Anos eleitorais costumam amplificar discursos, acelerar decisões e reduzir a paciência coletiva. O foco se desloca para o curto prazo, para promessas de impacto imediato e para a busca quase ansiosa por figuras que simbolizem mudança. Curiosamente esse mesmo movimento aparece com frequência dentro das organizações quando entram em ciclos de transição de liderança.
Não se trata de política. Trata-se de maturidade institucional.
Ao longo da minha trajetória, aprendi que momentos de troca no comando, reestruturações ou sucessões expõem muito mais sobre a qualidade das instituições do que sobre as pessoas que ocupam cargos. Assim como países são testados em anos eleitorais, empresas são testadas quando precisam lidar com sua própria agenda de gente e gestão.
O erro mais comum nesses ciclos é tratar liderança como evento, não como processo. Quando isso acontece, a organização passa a operar em modo eleitoral permanente: discursos bem articulados, expectativas infladas e pouco espaço para conversas difíceis. Troca-se o nome na porta, mas preservam-se os mesmos dilemas, porém agora mais caros, mais urgentes e mais complexos.

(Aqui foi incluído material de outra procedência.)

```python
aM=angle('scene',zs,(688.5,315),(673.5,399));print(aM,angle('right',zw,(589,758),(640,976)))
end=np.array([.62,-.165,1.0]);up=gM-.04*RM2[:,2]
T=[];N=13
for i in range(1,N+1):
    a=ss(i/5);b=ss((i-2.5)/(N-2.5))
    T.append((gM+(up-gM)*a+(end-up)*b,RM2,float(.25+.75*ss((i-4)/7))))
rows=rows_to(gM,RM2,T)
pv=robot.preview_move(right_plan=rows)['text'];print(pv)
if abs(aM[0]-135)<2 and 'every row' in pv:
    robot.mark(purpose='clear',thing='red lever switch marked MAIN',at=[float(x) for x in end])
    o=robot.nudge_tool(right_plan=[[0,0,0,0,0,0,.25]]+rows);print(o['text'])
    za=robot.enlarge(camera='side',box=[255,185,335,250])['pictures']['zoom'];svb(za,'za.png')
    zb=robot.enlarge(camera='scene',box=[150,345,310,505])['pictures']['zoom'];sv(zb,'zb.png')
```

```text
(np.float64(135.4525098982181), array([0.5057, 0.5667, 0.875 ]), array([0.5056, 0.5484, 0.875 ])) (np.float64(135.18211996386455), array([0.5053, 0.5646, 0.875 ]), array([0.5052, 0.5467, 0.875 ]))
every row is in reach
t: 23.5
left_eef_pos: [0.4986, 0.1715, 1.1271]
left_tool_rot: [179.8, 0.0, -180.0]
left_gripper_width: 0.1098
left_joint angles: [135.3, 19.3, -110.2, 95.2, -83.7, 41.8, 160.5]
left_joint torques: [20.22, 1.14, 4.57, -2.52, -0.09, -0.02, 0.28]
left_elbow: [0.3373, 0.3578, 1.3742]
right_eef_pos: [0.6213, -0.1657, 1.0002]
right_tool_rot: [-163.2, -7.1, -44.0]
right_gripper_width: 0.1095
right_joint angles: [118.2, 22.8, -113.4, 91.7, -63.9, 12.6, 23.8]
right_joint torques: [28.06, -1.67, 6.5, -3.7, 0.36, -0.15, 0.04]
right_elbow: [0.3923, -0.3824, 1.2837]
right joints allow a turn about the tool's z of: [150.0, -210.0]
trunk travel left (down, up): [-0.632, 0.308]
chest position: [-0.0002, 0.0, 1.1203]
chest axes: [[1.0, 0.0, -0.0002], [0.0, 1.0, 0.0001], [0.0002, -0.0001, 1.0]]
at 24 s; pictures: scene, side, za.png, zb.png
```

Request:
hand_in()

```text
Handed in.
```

Vejo com frequência empresas apostando que a substituição de um líder resolverá problemas que são, na verdade, estruturais. Cultura frágil, papéis mal definidos, conselhos pouco claros sobre seu lugar, times que cresceram sem o devido desenvolvimento. A liderança vira símbolo, quando deveria ser consequência de um sistema saudável.
A agenda de pessoas sofre diretamente nesse contexto. Desenvolvimento de lideranças é adiado em nome da entrega imediata. Planos de sucessão ficam no papel, aguardando “o momento certo”, que nunca chega.
Conversas sobre performance, valores e futuro são postergadas até que o custo da omissão se torne alto demais.
Organizações maduras fazem o oposto. Elas entendem que ciclos de transição exigem ainda mais disciplina, não menos. Tratam sucessão como processo contínuo, não como resposta a crises. Investem tempo em preparar pessoas para funções que talvez nunca ocupem e é justamente isso que as torna prontas quando precisam.
Há algo profundamente revelador na forma como uma empresa lida com suas escolhas de liderança. Empresas imaturas procuram o grande salvador da pátria. Empresas maduras constroem sistemas. As primeiras dependem de indivíduos extraordinários. As segundas criam contextos nos quais pessoas boas conseguem tomar decisões consistentes, mesmo sob pressão.
Isso exige clareza de governança, rituais bem estabelecidos e, sobretudo, coragem. Coragem para aceitar que nem toda mudança precisa ser ruptura. Que estabilidade não é sinônimo de estagnação. E que o verdadeiro teste da liderança não acontece nos momentos de crescimento, mas nas transições silenciosas, quando ninguém está olhando.
Em anos eleitorais, aprendemos – e às vezes de forma dura – que instituições fortes importam mais do que discursos inspiradores. No mundo corporativo, a lógica é a mesma. A agenda de pessoas revela se a organização está preparada para atravessar ciclos ou se depende excessivamente de nomes, carismas ou soluções rápidas.
No fim, toda eleição é um teste de instituições. Toda sucessão é um teste de cultura. E, em ambos os casos, a pergunta mais importante não é quem ocupará o cargo amanhã, mas se o sistema que sustenta as decisões está pronto para o dia seguinte. Seu ciclo de gente para 2026 já está acontecendo ou sua organização vai acompanhar o processo eleitoral do país?